La loi de 2010 sur les enfants est une loi spéciale qui restreint le droit public, conformément à la
Convention des Nations Unies signée par le Soudan. La Convention est incorporée dans la législation
soudanaise. L’article (6)/(1) (3) (4) de la loi sur l’interprétation des lois et les dispositions générales de
1974 stipule que l’interprétation des dispositions de la loi pour atteindre le but pour lequel elle a été
créée et, dans tous les cas, interpréter l'interprétation qui permet d'atteindre l'objectif. Les dispositions
de la loi subséquente prévalent sur la loi précédente dans la mesure où ce conflit est réglé. Toute loi ou
disposition spéciale de toute matière figurant dans une loi est réputée être une exception à toute loi
générale ou disposition de toute loi régissant cette affaire.
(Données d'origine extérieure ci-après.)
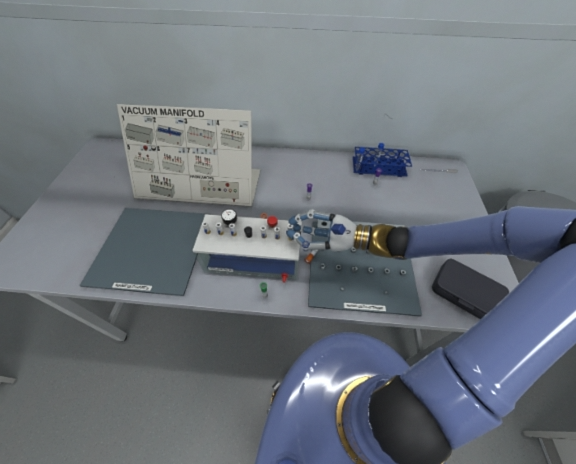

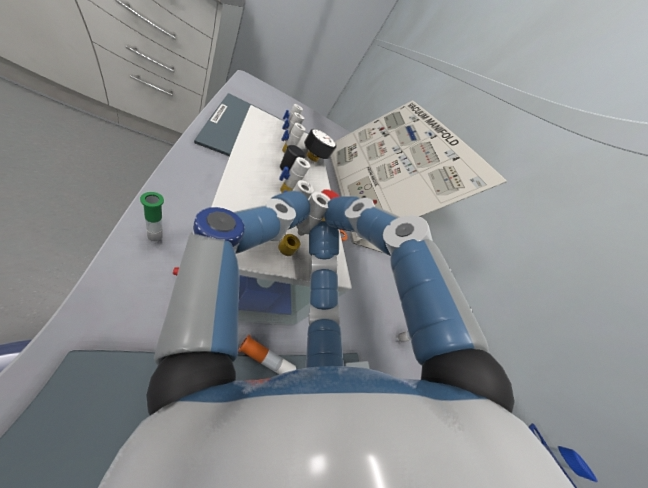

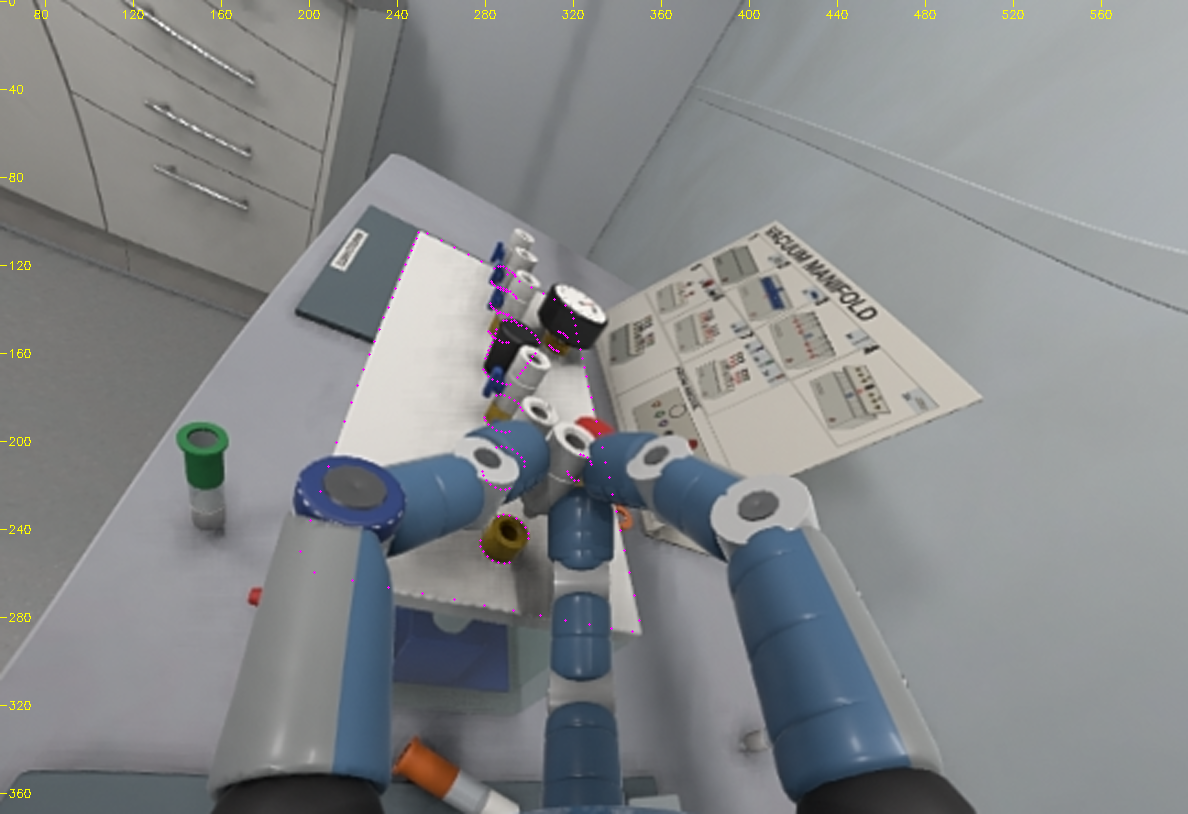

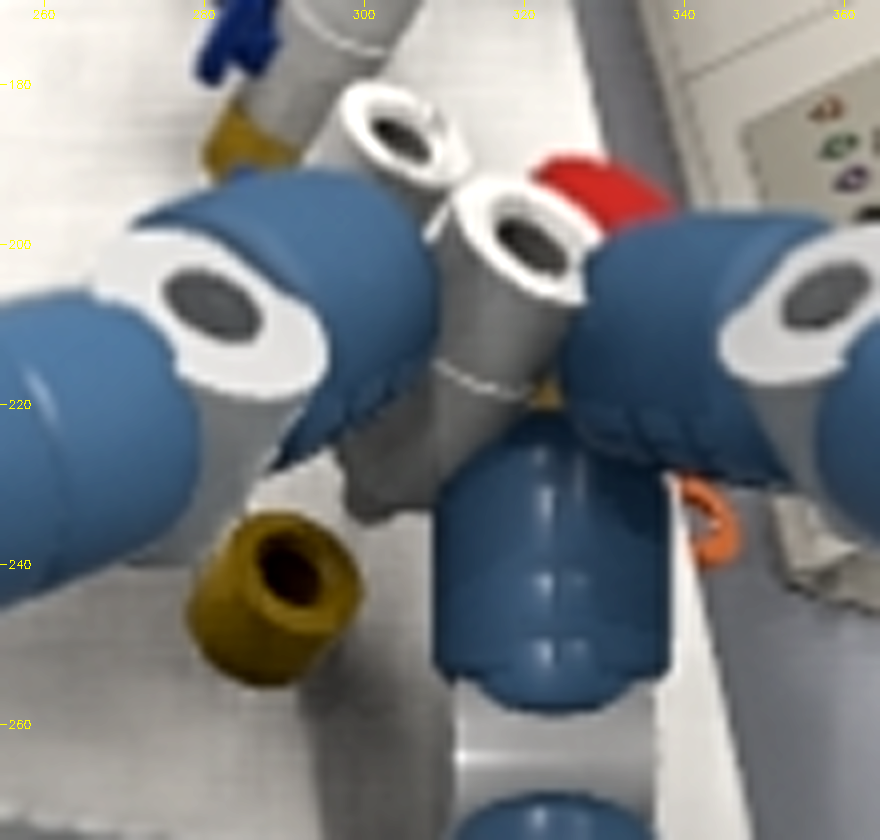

La loi de 2010 sur les enfants est la loi sur les
enfants, qui a été promulguée et a essentiellement commencé à s'appliquer au jeune adulte (un
délinquant ou une victime), ainsi que la loi pénale de 1991. Selon l'explication juridique des règles
d'interprétation, les dispositions de l'article 4 relatives au mineur immature et de l'article 3 du Code
pénal de 1991 prévalent car il s'agit d'une exception à ces dispositions. L’article 3 de la loi de 2010 sur
l’enfant prévoit l’état de droit. En vertu de l'article 3 de la loi de 1983 sur les origines des jugements
judiciaires, les textes législatifs ne peuvent être interprétés de manière catégorique car il n'y a pas
d'effort d'interprétation avec clarté du texte. L'article 4 de la loi de 2010 sur les enfants est concluant.
L'enfant non-adulte à moins de 18 ans. Par conséquent, rien ne justifie de se retirer du Code pénal, car
la loi sur l'enfance définit une personne comme une personne de plus de 18 ans. La Cour nationale
suprême a adopté cette approche et l'a reprise dans bon nombre de ses dispositions, notamment :
Le gouvernement de Soudan
MA/FG/446/2013
La loi applicable, qui a statué, est la loi de 2010 sur les enfants et que, par conséquent, la peine de mort
ne peut pas être infligée à une personne de moins de 18 ans.
Dans le procès de gouvernement soudanais contre Abdullah Abu Zaido et d’autres
MA/DWK/TG/108/2013
La Cour suprême a statué qu'une personne de moins de 18 ans ne devrait pas être condamnée à une
peine d'emprisonnement car, aux termes de l'article 4 du Code de l'enfance, toute personne de moins
de 18 ans est considérée comme un enfant et l'affaire est donc renvoyée devant le tribunal pour
enfants.
Dans le procès : gouvernement soudanais contre Moujahed Abdullah Adam at d’autres
MA /TG/656/2011 révision 205/2011
La Cour suprême a déclaré que la mesure prescrite pour l'enfant en vertu du droit de l'enfant et non du
droit pénal est que la Cour constitutionnelle a pour objet :
Gouvernement soudanais contre Hassan Othman Jared
MD /KD/81/2006
Le tribunal a décidé d'abolir la peine de mort prononcée devant le visage de l'accusé parce qu'il avait
moins de 18 ans et a ordonné que les papiers soient envoyés au responsable de la justice, qui serait
renvoyés au tribunal sous réserve de la sanction appropriée.